Sayangnya, janji kemakmuran dan kejayaan yang ditawarkan oleh raja-raja palsu tersebut berakhir dengan tragis. Bukan karena invasi kerajaan lain sehingga meruntuhkan kerajaan itu, namun karena pasal terkait hoaks dan membuat keonaran. Jeruji besi jadi istana dalam ‘pengasingan’ mereka.
Sederet kisah raja-raja fiktif itu menjadi diskusi kecil antara kader HMI MPO Cabang Serang. Dengan kemampuan cocoklogi tingkat tinggi, kasus raja-raja fiktif tersebut disamakan dengan kondisi yang terjadi di tubuh HMI MPO.
“Raja fiktif itu ya Ahmad Latupono,” ujar Sekretaris Umum Komisariat Untirta Ciwaru, Ega Mahendra. Kru LAPMI Serang Raya yang hadir dalam diskusi itu (sebenarnya agenda bakar ikan), akhirnya mencoba mengulik lebih dalam statemen tersebut.
Ega mengatakan, penyematan raja fiktif mengacu pada klaim Ahmad Latupono atas jabatan Ketua Umum PB HMI MPO. Padahal, Kongres di Kendari telah menentukan bahwa Affandi Ismail merupakan ketua terpilih.

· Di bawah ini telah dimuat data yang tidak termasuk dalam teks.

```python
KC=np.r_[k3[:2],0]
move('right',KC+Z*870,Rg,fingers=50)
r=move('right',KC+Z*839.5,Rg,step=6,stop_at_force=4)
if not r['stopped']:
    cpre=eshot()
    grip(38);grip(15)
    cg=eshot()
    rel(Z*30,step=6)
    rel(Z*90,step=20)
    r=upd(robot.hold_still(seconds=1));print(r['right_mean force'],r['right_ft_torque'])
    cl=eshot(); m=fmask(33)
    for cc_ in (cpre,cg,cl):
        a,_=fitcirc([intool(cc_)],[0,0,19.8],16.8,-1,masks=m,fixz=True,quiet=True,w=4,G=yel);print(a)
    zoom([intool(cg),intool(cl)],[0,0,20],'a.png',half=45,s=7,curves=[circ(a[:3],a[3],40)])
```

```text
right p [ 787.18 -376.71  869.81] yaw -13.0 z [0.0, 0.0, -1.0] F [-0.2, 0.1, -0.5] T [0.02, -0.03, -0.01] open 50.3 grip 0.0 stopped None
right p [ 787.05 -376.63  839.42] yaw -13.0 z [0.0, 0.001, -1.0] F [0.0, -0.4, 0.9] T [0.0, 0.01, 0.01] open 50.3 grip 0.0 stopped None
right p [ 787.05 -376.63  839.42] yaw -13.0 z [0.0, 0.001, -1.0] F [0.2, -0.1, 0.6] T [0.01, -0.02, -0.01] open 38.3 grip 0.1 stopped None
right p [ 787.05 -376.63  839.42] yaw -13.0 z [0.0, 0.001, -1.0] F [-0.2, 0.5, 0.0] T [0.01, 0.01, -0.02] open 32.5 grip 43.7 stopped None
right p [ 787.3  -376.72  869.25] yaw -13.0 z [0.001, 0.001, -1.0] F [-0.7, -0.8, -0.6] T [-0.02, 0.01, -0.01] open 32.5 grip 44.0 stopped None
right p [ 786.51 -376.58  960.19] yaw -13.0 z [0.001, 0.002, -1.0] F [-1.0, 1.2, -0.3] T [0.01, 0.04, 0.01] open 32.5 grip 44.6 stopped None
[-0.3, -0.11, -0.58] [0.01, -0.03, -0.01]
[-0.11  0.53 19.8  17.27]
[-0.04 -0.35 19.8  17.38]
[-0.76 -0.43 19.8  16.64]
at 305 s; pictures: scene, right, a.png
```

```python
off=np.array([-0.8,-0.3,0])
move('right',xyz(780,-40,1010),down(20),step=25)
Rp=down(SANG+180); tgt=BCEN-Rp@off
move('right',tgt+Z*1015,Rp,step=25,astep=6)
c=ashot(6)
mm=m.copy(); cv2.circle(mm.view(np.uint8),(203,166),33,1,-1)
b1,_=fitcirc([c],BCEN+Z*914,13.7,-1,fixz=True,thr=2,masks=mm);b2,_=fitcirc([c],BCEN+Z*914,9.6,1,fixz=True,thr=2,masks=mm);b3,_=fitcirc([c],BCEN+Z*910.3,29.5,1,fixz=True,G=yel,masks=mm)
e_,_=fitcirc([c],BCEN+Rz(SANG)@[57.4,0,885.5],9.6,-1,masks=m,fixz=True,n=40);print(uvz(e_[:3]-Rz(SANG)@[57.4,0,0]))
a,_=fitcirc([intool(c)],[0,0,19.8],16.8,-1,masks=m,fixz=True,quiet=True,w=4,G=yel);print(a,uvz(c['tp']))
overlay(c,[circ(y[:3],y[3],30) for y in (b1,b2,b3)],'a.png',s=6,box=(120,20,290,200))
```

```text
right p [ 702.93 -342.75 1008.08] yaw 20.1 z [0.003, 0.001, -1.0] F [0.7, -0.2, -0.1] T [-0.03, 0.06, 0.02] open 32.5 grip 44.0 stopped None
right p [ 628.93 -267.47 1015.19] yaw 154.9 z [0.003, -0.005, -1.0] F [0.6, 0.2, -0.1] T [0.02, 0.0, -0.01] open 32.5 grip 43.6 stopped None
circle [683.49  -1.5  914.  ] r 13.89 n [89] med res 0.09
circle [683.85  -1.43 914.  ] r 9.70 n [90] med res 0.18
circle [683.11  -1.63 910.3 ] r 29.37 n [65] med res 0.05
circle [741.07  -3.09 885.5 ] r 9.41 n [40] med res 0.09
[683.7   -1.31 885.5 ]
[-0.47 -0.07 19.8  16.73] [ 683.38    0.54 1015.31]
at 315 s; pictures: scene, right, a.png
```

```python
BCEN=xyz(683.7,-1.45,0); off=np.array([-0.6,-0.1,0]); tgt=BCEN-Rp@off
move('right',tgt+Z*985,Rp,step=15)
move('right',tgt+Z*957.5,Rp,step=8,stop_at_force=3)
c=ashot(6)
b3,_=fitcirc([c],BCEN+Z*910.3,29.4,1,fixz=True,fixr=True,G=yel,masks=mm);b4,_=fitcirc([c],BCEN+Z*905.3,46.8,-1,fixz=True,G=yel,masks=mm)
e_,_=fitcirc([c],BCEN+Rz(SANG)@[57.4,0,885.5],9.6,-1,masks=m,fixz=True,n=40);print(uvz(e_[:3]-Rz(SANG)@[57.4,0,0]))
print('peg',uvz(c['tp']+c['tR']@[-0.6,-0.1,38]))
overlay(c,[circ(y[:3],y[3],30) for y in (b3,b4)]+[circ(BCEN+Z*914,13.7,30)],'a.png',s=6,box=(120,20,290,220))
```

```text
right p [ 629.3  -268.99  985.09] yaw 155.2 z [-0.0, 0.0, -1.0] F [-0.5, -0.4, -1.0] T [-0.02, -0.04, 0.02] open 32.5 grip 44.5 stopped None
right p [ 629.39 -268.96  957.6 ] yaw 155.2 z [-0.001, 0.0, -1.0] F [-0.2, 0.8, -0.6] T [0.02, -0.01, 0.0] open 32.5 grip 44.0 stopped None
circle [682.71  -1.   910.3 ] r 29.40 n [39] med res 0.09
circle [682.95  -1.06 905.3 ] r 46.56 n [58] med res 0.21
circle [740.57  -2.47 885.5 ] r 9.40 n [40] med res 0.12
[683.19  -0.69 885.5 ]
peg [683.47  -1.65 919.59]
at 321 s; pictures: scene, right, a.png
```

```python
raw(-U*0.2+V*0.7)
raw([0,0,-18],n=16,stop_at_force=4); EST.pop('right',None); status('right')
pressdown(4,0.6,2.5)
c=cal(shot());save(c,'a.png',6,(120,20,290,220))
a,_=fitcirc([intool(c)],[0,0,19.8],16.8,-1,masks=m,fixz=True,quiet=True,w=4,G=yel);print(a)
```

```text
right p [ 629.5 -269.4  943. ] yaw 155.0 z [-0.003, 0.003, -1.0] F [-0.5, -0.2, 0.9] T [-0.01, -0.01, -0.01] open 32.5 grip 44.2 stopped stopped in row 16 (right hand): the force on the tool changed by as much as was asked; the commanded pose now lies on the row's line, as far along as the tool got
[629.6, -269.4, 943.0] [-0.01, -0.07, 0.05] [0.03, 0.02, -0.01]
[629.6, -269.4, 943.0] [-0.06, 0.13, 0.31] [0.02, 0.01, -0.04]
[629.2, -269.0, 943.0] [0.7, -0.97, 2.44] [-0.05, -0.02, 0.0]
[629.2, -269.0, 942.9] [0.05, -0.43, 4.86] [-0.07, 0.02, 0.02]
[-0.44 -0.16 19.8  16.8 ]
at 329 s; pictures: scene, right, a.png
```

“Sok geh (coba deh) baca sejarah kerajaan-kerajaan. Perebutan tahta sudah biasa terjadi di masa kerajaan. Tapi untuk bisa duduk di singgasana raja, harus ada legitimasi seperti teranulirnya klaim raja sebelumnya karena mundur, kalah perang, diasingkan atau tewas,” ucapnya.
Ia mencontohkan kisah Sultan Haji dari Banten, yang berhasil mengklaim tahta dari ayahnya yakni Sultan Ageng Tirtayasa dan saudaranya, Pangerang Purbaya yang merupakan putra mahkota sultan. Sultan Haji berhasil mengklaim lantaran Sultan Ageng Tirtayasa maupun Pangerang Purbaya, menyerah kepada VOC setelah kalah berperang.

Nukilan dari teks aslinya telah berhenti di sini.